Waiting for Teddy Williams
Page 11
16
PICKUPS WITH BIG, dark, heavy-antlered bucks in their beds cruised slowly around the sere common, displaying their trophies. It was late in the afternoon of the opening Saturday of deer season in Kingdom County. Men, and some women, too, in red-and-black-checked or hunter-orange jackets and pants went in and out of the hardware store and the IGA and the hotel. E.A., who had already gotten his deer with Gypsy several nights before, was talking with the Colonel. But not about hunting.
All villages hold many secrets, the Colonel was saying, and Kingdom Common was no exception. In the Common, many years before E.A. was born, there had been a murder. The murdered man, Orie Gilson, was a farmer who was mean to his help. Everyone in the village knew that the murderer was his hired man, assisted by a few of his drinking cronies. For more than half a century the Kingdom County Monitor had offered a standing reward of $10,000 for information leading to the killer’s conviction. But no one would talk to the police. To the outside world the murderer’s identity remained a mystery, though the greater mystery was how an entire town could keep such a secret for so long.
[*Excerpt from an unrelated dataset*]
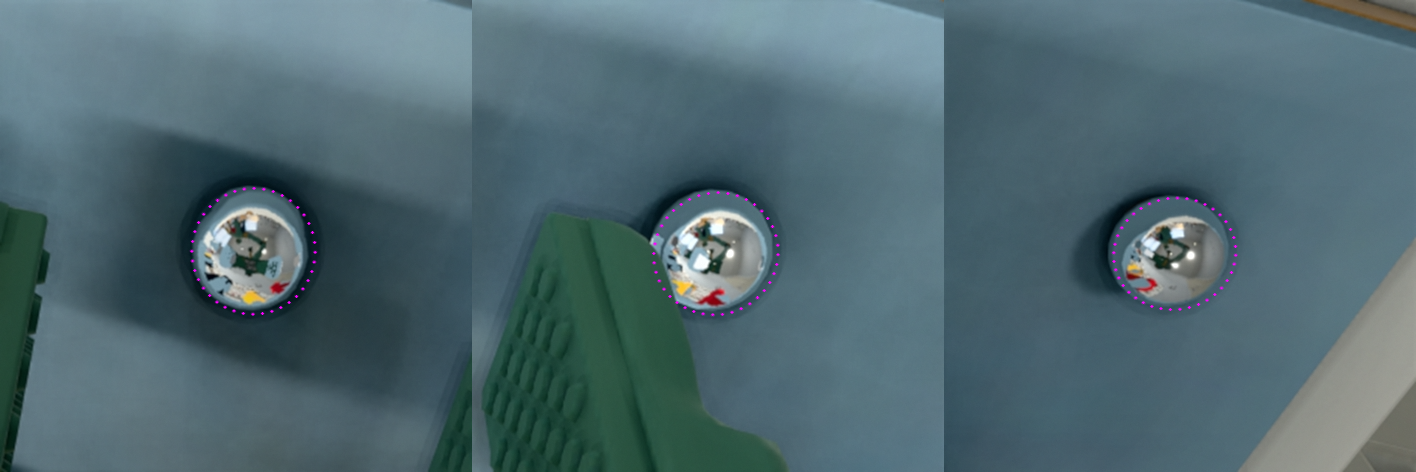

Sooner or later, you’d think, somebody would talk. A world-class busybody like Old Lady Benton. The Reverend, only slightly less proficient at gossiping and casting blame. Or Judge Charlie K himself, at the time a young defense lawyer just out of law school. But no Commoner had ever breathed a word to anyone beyond the county line, and no arrest was ever made. The reward went unclaimed.
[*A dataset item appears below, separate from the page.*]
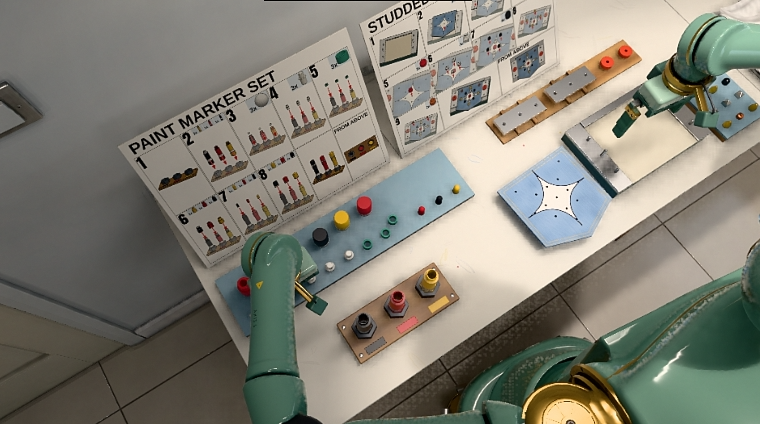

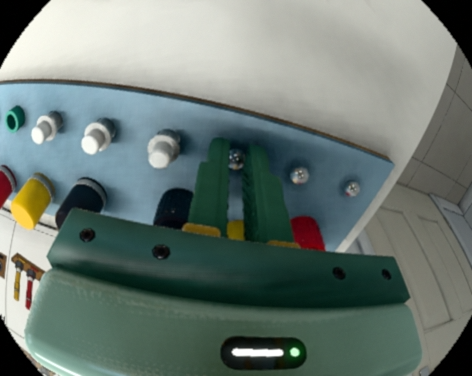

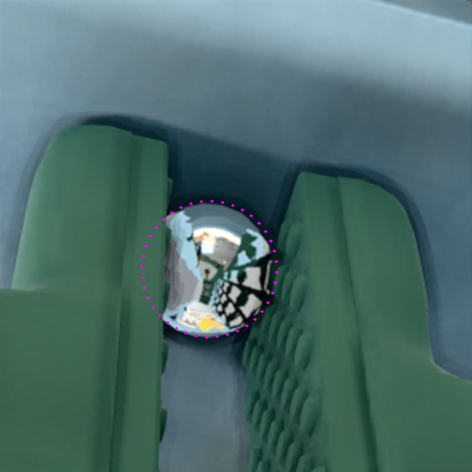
The Colonel loved to natter on about the village’s other mysteries. What had become of the loot when twenty Confederate soldiers had ridden hell-for-leather out of Canada in 1864 and robbed the First Farmers’ and Lumberers’ Bank of Kingdom Common of nearly $100,000? Most of the raiders got away, and the money never turned up. How had the Colonel’s sword been broken off, and why hadn’t it been replaced? Some said Noel Lord, as a boy, had cut it off with a hacksaw after the sword severed his hand when he drove his father’s moonshine cart into town and the oxen ran into the statue. But the Colonel wouldn’t say.
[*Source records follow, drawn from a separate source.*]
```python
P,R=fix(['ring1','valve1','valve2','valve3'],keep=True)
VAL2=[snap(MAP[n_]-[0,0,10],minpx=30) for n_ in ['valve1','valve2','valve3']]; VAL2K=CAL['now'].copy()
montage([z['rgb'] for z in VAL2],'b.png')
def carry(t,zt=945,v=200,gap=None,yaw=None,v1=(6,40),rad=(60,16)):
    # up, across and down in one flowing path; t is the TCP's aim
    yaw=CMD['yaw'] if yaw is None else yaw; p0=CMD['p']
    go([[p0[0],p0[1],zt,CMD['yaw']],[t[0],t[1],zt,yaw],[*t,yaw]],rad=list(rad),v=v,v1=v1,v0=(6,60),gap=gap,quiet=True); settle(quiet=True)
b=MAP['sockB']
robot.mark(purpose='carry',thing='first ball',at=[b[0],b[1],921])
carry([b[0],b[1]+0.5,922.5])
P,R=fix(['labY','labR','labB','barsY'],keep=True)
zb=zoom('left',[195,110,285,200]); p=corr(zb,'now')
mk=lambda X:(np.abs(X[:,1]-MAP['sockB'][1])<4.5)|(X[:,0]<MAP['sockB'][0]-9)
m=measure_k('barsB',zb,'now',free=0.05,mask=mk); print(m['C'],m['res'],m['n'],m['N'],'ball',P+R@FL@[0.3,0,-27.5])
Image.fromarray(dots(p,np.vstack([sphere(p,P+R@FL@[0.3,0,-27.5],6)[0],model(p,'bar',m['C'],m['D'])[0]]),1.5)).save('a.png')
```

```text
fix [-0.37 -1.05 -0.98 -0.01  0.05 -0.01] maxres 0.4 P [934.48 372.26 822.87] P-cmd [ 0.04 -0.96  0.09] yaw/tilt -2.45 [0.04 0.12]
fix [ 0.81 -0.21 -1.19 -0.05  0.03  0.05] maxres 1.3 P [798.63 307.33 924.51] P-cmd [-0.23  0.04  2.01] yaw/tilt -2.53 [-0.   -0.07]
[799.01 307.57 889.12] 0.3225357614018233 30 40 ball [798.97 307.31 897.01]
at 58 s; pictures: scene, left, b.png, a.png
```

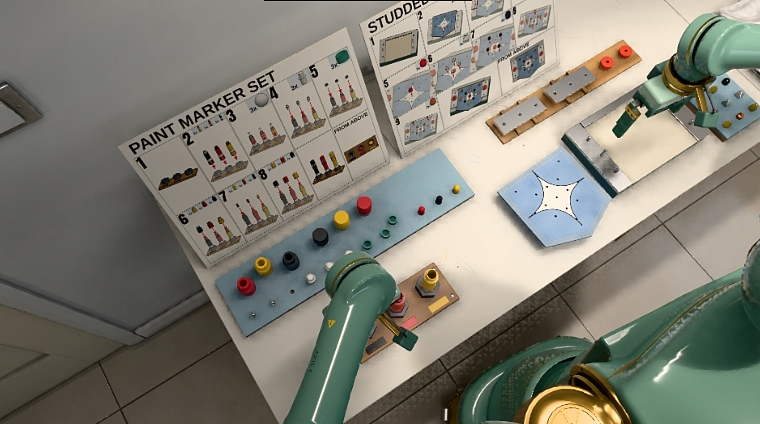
So it wasn’t surprising to E.A. that the knowledge he most wanted—which, like the identity of Gilson’s killer, was surely known to most of the village—was withheld from him. Though as the Colonel himself had told him, while a village could keep a secret from outsiders forever, it could not keep a secret forever from one its own and, WYSOTT Allen or not, E.A. was one of the village’s own. Sooner or later, E.A. told the statue, he would find out.
“I’m old enough to know his name now. It wouldn’t kill you to tell me.”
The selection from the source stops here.